Migalhas de Peso

O insancionável PL 7.448/17

Num Brasil de extensão continental, na atual perversão federativa de mais de 5 mil municípios, raramente o agente público – mais de perto nas capitais e maiores cidades – terá condições de colocar em prática o propalado Projeto de Lei para mensurar a conotação econômica e analisar os riscos experimentados decorrentes da respectiva conduta.

25/4/2018

O Senado Federal, a toque de caixa, tendo como Relator o senador mineiro Antonio Anastasia, materializou no PL 7.448/17 um conjunto de normas no escopo de implementar aperfeiçoamento e aprimoramento dos órgãos de gestão, inclusive das agências reguladoras, com previsão de imediata vigência – exceção feita ao artigo 25, aguardando sanção presidencial.

Entretanto, respeitadas as opiniões em sentido contrário, o projeto encerra verdadeira desforra legislativa, porquanto, caso aprovado, criará descalabro e punirá funcionários e servidores conforme a interpretação do cometimento de dolo ou erro grosseiro, em desarmonia com a jurisprudência existente e decisões administrativas.

Os princípios gerais norteadores do Direito Administrativo são flexibilizados pela previsão da criação de uma ação declaratória de validade procedimental a partir do artigo 25, com eficácia erga omnes.
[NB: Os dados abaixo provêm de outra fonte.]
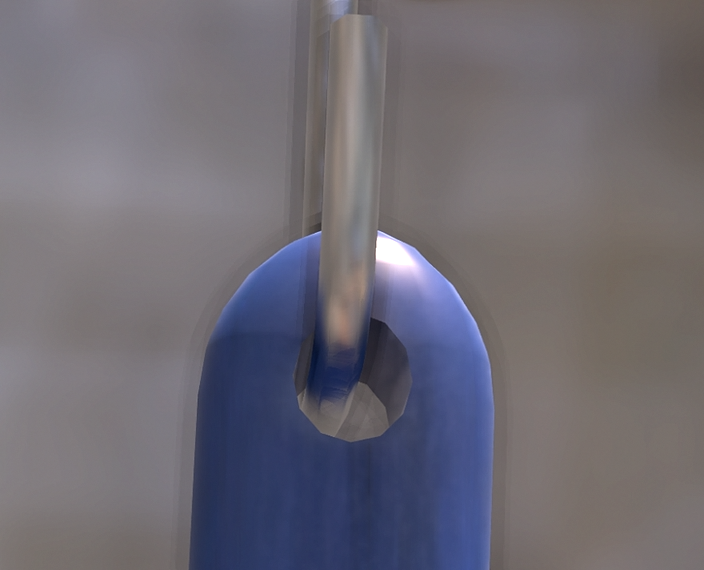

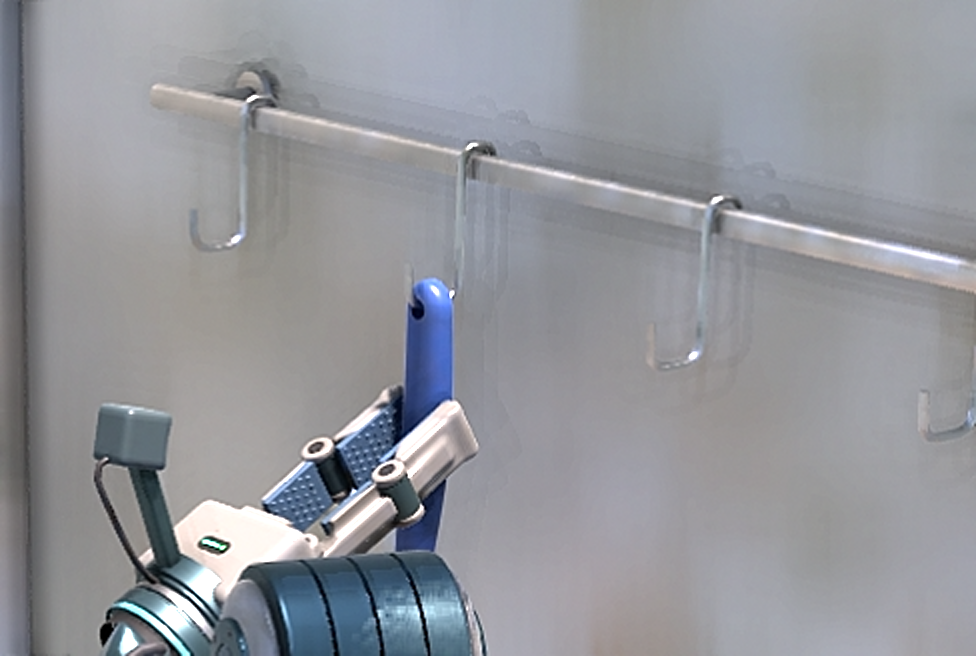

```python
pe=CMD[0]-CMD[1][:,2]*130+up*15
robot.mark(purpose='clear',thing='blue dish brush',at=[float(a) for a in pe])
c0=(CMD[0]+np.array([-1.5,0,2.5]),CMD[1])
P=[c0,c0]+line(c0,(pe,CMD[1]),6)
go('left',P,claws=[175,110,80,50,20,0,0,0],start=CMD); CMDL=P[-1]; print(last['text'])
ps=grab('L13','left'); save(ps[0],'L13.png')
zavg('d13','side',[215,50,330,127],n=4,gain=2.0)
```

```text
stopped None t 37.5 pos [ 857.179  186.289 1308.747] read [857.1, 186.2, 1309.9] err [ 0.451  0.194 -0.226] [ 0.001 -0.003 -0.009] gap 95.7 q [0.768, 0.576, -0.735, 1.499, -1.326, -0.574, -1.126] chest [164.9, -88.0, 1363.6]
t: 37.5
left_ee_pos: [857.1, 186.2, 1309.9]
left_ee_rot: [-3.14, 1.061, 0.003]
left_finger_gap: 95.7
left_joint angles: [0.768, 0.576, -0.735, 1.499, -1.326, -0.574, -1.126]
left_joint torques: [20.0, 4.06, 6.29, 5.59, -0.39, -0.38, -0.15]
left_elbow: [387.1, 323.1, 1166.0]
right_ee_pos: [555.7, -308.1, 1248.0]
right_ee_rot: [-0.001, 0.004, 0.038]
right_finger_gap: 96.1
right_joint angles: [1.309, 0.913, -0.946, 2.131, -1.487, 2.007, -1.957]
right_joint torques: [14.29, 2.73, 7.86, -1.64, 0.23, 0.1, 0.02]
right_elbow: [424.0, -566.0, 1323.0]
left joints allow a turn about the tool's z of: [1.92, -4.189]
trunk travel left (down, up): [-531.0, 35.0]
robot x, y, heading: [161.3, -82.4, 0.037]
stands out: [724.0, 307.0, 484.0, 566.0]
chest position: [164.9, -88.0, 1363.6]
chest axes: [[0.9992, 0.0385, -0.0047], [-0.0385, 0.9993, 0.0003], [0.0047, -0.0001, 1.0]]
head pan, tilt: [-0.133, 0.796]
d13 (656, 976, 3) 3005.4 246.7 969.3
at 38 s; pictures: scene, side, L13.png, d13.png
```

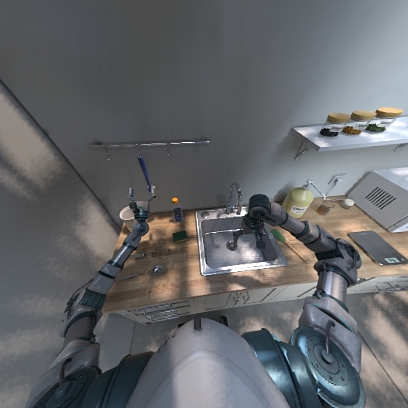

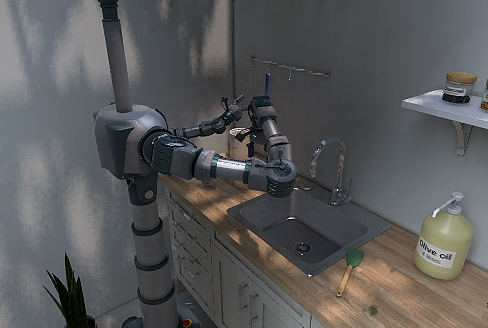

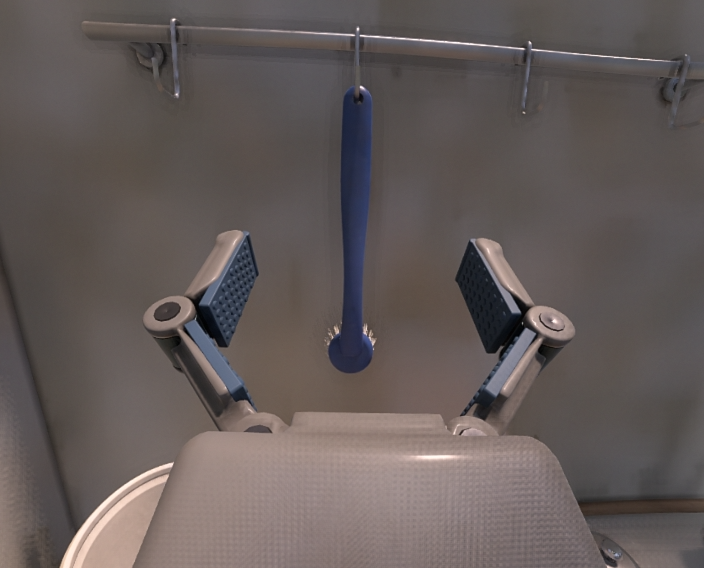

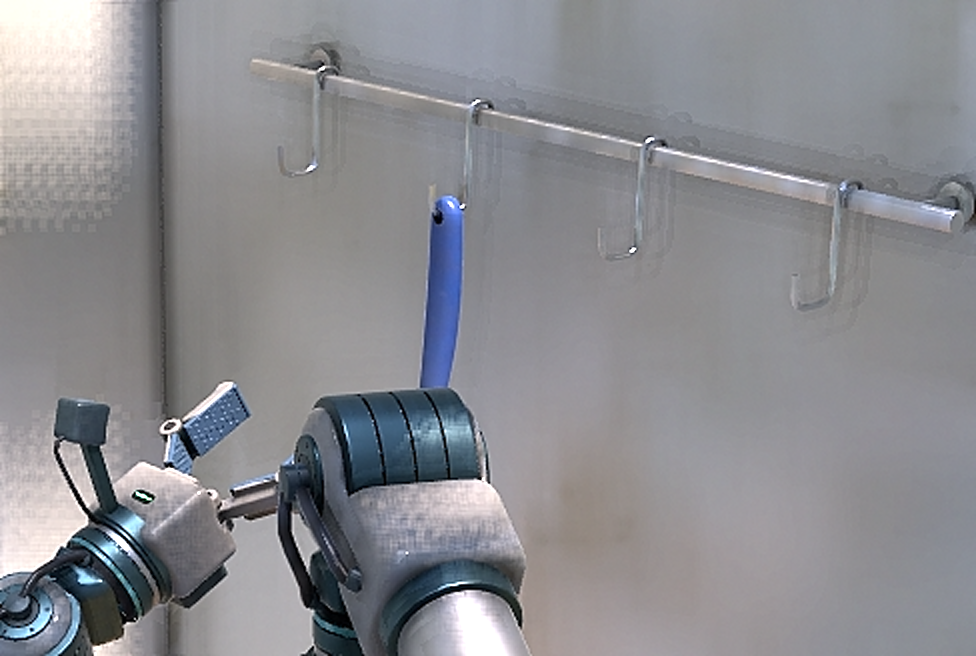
Admitamos exemplificativamente que o Ministério Público, instado pela coletividade, afira remédio fornecido pela Secretaria de Saúde da comuna, e ao longo do procedimento se constate que aquela medicação não produz qualquer eficácia e sequer atende a regras mínimas para que o tratamento produza algum resultado. Nesse caso específico, a autoridade (Secretário de Saúde), isolada ou em litisconsórcio com a Prefeitura, poderá em juízo tentar de forma inversa obter prestação jurisdicional a convalidar a contratação e também a compra do medicamento sem eficácia para o tratamento da população, adiantando-se ao campo específico e também ao próprio controle de fiscalização, feitos pelo Tribunal de Contas do Estado.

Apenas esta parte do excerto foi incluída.